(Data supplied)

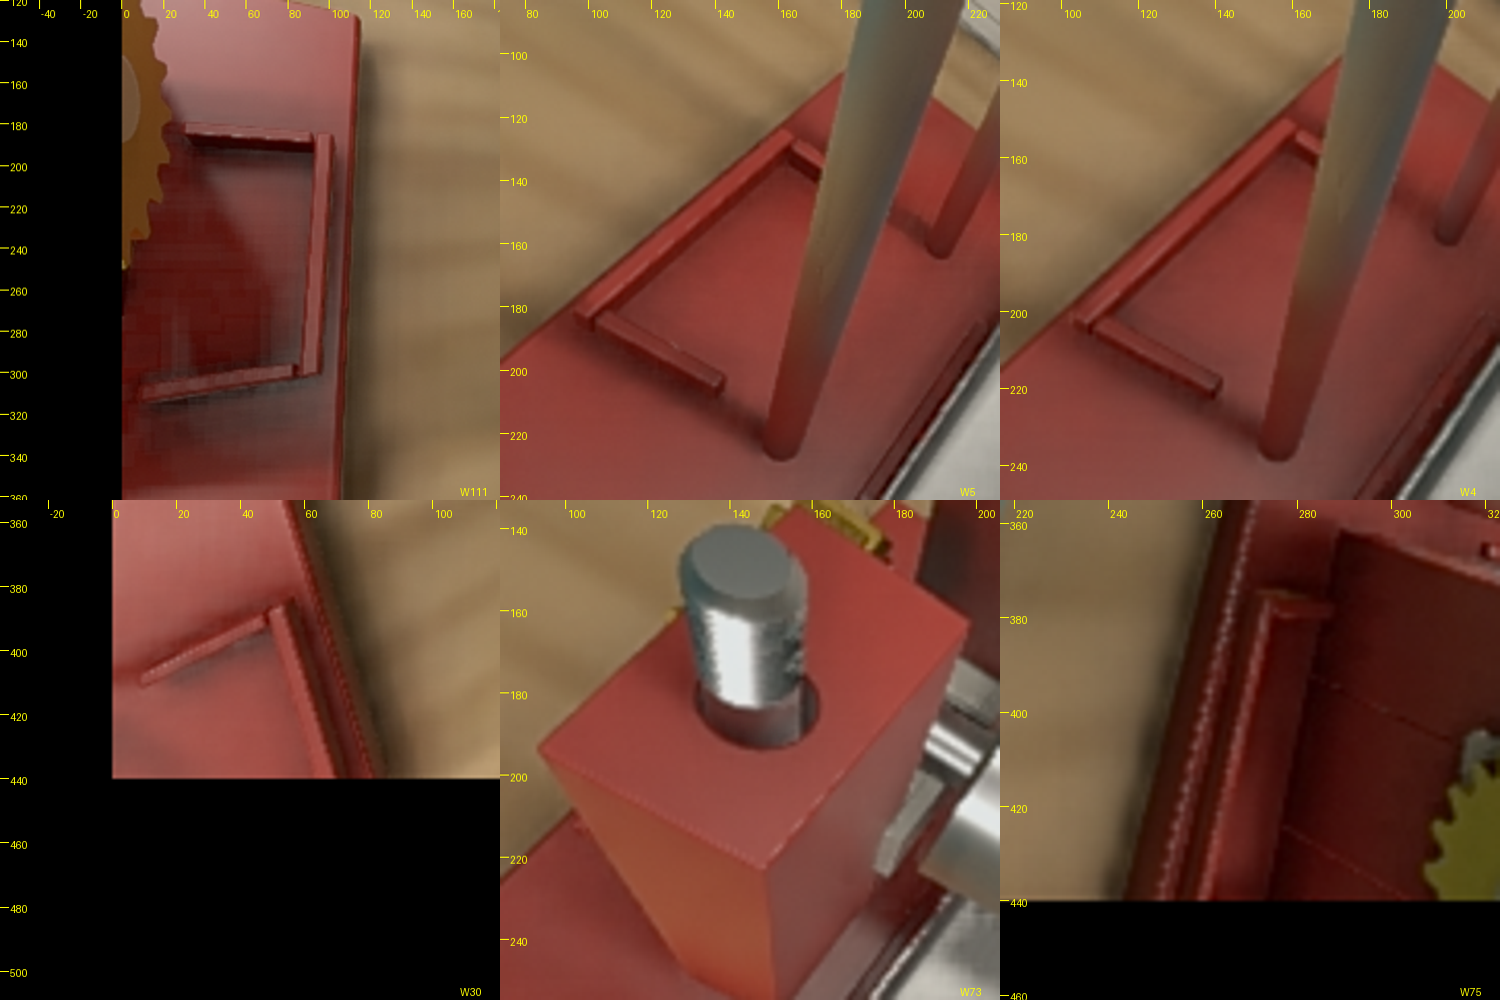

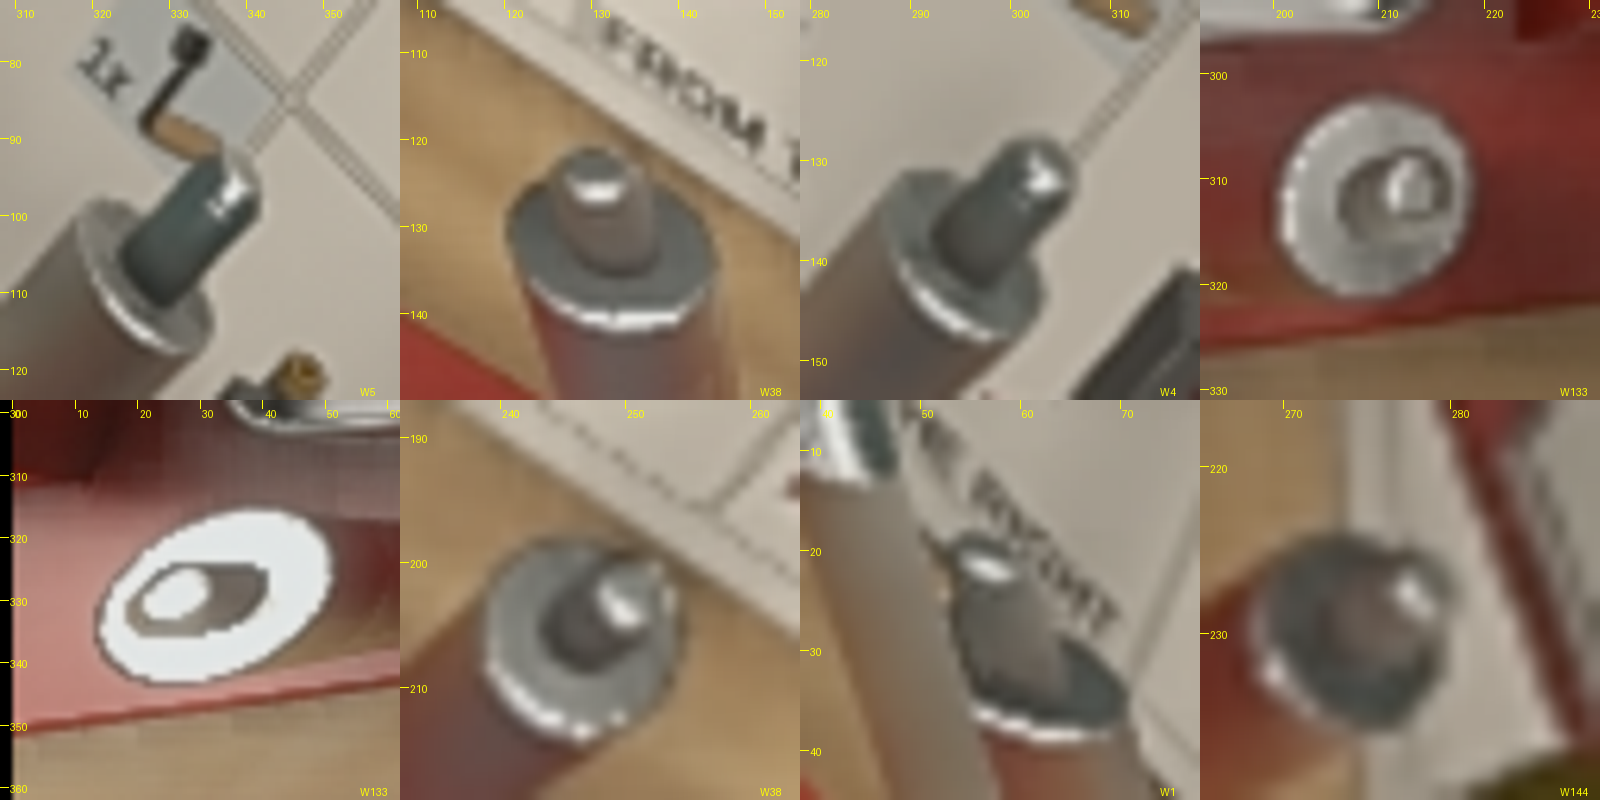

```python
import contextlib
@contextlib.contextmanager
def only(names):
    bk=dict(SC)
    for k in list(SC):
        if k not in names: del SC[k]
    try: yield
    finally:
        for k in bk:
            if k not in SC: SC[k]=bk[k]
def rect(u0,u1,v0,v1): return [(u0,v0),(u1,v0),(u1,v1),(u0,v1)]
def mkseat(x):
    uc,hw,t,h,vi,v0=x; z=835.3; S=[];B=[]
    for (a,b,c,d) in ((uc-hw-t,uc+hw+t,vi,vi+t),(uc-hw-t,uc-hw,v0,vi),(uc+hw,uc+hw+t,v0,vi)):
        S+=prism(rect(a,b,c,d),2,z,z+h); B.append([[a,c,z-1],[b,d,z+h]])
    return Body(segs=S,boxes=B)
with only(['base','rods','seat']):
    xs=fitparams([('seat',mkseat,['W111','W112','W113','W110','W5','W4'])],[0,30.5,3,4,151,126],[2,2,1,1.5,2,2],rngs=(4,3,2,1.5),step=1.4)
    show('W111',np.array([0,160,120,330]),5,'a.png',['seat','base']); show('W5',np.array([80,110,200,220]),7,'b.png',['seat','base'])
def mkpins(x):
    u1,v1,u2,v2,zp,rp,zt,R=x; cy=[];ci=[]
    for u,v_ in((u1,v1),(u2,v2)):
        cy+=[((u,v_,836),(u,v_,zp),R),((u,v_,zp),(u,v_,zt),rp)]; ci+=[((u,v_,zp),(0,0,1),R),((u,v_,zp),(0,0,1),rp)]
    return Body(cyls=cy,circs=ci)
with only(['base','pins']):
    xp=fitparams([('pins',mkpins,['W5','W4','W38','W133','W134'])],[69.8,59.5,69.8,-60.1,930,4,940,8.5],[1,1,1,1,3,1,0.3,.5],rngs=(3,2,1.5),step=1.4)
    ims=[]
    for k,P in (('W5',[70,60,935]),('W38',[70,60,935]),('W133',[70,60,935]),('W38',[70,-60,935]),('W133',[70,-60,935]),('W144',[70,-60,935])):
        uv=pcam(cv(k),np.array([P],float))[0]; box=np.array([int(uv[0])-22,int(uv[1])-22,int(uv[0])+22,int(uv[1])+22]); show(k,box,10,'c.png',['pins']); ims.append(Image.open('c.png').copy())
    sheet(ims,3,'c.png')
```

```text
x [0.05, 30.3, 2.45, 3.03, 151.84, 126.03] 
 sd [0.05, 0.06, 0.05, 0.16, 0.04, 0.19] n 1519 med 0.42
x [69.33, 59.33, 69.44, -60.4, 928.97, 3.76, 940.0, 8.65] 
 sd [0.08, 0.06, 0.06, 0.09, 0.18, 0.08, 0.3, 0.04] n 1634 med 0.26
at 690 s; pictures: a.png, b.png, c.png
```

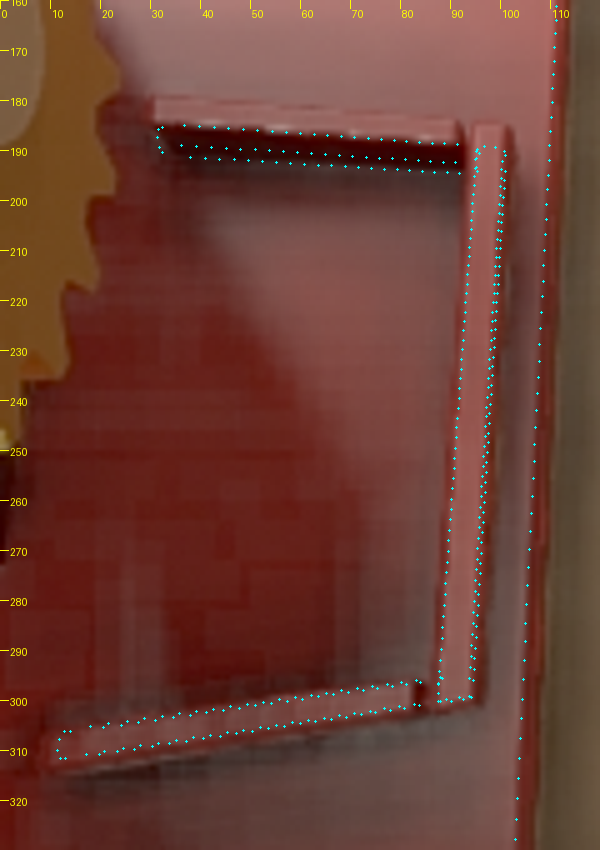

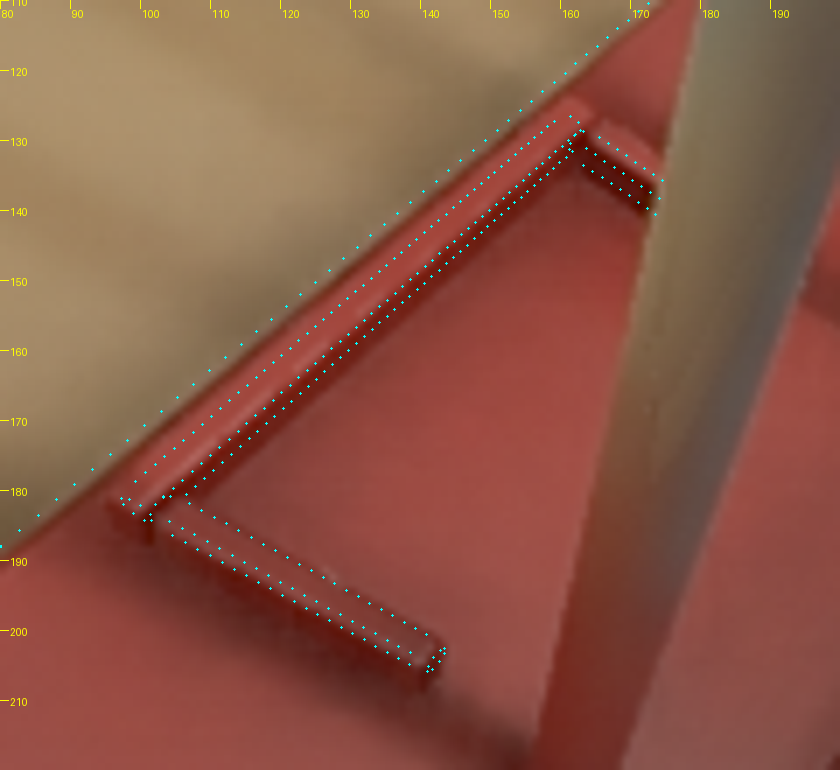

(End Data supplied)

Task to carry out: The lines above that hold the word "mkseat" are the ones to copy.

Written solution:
def mkseat(x):
    xs=fitparams([('seat',mkseat,['W111','W112','W113','W110','W5','W4'])],[0,30.5,3,4,151,126],[2,2,1,1.5,2,2],rngs=(4,3,2,1.5),step=1.4)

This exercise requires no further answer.